The insurance official, who hails from a populous swing state, said his company expects to triple its rates next year on the ObamaCare exchange. The hikes are expected to vary substantially by region, state and carrier.

Areas of the country with older, sicker or smaller populations are likely to be hit hardest, while others might not see substantial increases at all.

Much will depend on how firms are coping with the healthcare law’s raft of new fees and regulatory restrictions, according to another industry official.

  • Some insurers initially underpriced their policies to begin with, expecting to raise rates in the second year. But insurance officials are quick to emphasize that any spikes would be a consequence of delays and changes in ObamaCare’s rollout.

They point out that the administration, after a massive public outcry, eased their policies to allow people to keep their old health plans. That kept some healthy people in place, instead of making them jump into the new exchanges.

  • Perhaps most important, insurers have been disappointed that young people only make up about one-quarter of the enrollees in plans through the insurance exchanges, according to public figures that were released earlier this year. That ratio might change in the weeks ahead because the administration anticipates many more people in their 20s and 30s will sign up close to the March 31 enrollment deadline. Many insurers, however, don’t share that optimism

“We’re exasperated,” said the senior insurance official. “All of these major delays on very significant portions of the law are going to change what it’s going to cost.”

  • “My gut tells me that, for some people, these increases will be significant,” said Bill Hoagland, a former executive at Cigna and current senior vice president at the Bipartisan Policy Center. Hoagland said Sebelius was seeking to “soften up the American public” to the likelihood that premiums will rise, despite promises to the contrary.

Insurers will begin the process this spring by filing their rate proposals with state officials. Insurance commissioners will then release the rates sometime this summer, usually when they’re approved. Insurers could also leak their rates earlier as a political statement.

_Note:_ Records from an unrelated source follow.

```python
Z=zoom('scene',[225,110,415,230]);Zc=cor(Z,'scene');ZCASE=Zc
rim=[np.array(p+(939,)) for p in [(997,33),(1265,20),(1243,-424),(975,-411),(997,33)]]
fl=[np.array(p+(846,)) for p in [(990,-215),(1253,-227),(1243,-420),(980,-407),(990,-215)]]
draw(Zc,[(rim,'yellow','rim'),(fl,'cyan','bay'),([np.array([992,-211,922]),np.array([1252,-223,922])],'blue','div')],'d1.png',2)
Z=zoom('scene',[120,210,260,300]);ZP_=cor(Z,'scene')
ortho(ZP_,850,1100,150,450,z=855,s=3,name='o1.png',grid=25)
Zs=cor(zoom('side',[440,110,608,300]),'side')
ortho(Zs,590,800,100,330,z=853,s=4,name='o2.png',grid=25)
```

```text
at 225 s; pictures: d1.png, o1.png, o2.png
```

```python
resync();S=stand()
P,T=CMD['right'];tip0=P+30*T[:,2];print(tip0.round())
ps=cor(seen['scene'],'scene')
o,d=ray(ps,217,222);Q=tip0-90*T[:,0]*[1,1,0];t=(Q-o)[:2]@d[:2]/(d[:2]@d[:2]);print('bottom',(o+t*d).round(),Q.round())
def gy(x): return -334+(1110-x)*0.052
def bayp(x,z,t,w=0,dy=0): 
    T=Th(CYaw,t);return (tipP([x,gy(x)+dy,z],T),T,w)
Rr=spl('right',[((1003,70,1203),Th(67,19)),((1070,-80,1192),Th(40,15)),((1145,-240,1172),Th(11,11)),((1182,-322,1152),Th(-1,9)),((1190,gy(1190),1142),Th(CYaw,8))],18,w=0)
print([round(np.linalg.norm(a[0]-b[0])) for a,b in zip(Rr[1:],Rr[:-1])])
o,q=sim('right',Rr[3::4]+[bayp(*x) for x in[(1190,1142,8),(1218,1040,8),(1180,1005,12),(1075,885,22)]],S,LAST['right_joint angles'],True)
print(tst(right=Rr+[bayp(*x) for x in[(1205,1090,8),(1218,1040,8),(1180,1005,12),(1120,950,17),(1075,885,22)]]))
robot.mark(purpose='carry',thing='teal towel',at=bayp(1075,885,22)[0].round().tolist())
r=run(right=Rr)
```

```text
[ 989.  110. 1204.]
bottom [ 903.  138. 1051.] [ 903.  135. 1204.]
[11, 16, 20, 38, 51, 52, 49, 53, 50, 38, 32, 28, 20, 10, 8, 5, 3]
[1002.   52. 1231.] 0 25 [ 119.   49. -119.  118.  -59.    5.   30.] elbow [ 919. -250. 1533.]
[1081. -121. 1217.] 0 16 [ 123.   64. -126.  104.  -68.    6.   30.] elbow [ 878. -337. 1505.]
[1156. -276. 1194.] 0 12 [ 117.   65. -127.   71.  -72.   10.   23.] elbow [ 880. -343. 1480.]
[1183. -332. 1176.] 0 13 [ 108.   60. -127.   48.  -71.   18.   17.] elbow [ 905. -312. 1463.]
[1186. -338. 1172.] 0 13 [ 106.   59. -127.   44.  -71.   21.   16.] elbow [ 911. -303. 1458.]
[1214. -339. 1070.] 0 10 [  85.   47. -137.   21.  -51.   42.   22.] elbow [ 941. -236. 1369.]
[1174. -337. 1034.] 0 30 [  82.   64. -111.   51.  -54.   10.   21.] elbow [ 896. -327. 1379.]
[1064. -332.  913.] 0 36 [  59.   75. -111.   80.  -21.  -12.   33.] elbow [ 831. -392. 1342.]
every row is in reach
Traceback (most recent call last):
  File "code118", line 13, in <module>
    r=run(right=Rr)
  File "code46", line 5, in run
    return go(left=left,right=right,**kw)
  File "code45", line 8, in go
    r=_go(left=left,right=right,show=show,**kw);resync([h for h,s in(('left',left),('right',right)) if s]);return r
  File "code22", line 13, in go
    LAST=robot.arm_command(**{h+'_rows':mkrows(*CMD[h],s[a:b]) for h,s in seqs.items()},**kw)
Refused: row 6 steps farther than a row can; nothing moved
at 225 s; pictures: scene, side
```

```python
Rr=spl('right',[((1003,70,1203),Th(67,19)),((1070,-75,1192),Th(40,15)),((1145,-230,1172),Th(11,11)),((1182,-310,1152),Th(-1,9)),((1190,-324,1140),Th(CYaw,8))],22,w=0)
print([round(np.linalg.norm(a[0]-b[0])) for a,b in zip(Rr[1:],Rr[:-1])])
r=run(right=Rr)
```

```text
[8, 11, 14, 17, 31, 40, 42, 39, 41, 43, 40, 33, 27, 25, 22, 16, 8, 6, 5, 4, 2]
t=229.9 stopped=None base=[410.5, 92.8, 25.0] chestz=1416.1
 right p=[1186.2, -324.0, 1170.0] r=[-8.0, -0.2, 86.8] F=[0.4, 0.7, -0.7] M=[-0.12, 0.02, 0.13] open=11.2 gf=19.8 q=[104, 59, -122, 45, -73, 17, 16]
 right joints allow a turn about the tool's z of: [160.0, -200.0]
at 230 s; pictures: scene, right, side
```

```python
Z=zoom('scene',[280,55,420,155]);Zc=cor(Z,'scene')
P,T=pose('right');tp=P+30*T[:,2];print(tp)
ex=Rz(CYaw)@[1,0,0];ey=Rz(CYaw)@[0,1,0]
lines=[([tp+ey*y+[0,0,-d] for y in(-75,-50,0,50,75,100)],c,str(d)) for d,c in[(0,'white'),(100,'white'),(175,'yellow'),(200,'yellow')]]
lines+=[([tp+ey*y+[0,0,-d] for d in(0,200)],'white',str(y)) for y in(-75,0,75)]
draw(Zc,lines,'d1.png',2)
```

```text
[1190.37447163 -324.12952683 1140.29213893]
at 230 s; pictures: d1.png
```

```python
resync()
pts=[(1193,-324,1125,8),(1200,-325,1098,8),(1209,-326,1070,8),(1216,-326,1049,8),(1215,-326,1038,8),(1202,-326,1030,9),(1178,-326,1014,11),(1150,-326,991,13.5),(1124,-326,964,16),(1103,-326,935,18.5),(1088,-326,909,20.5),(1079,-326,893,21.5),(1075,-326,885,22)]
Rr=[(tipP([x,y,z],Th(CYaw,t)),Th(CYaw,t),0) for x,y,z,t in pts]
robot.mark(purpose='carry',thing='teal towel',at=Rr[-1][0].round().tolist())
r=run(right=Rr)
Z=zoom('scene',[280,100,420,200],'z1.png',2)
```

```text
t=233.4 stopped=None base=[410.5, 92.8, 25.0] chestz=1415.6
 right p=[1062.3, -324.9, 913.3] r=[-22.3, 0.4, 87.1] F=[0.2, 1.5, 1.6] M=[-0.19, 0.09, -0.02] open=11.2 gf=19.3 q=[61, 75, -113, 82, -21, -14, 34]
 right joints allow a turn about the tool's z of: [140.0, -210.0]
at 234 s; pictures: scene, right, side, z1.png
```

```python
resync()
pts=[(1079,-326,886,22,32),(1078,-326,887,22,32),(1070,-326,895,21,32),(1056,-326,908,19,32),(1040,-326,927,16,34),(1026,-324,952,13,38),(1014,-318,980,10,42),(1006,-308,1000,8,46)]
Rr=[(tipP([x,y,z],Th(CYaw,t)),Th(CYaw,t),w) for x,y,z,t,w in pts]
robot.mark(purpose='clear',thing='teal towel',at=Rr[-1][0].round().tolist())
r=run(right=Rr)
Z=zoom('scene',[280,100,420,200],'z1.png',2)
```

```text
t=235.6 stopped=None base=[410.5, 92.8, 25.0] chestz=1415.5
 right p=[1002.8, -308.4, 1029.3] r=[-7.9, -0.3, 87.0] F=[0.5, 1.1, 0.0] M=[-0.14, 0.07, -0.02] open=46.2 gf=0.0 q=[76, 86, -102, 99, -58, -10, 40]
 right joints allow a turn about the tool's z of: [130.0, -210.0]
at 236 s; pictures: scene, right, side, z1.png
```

Jon Gruber, who also helped design the Affordable Care Act, said, “The bottom line is that we just don’t know. Premiums were rising 7 to 10 percent a year before the law. So the question is whether we will see a continuation of that sort of single digit increase, or whether it will be larger.”

In Iowa, rates are expected to rise 100 percent on the exchange and by double digits on the larger, employer-based market, according to a recent article in the Business Record.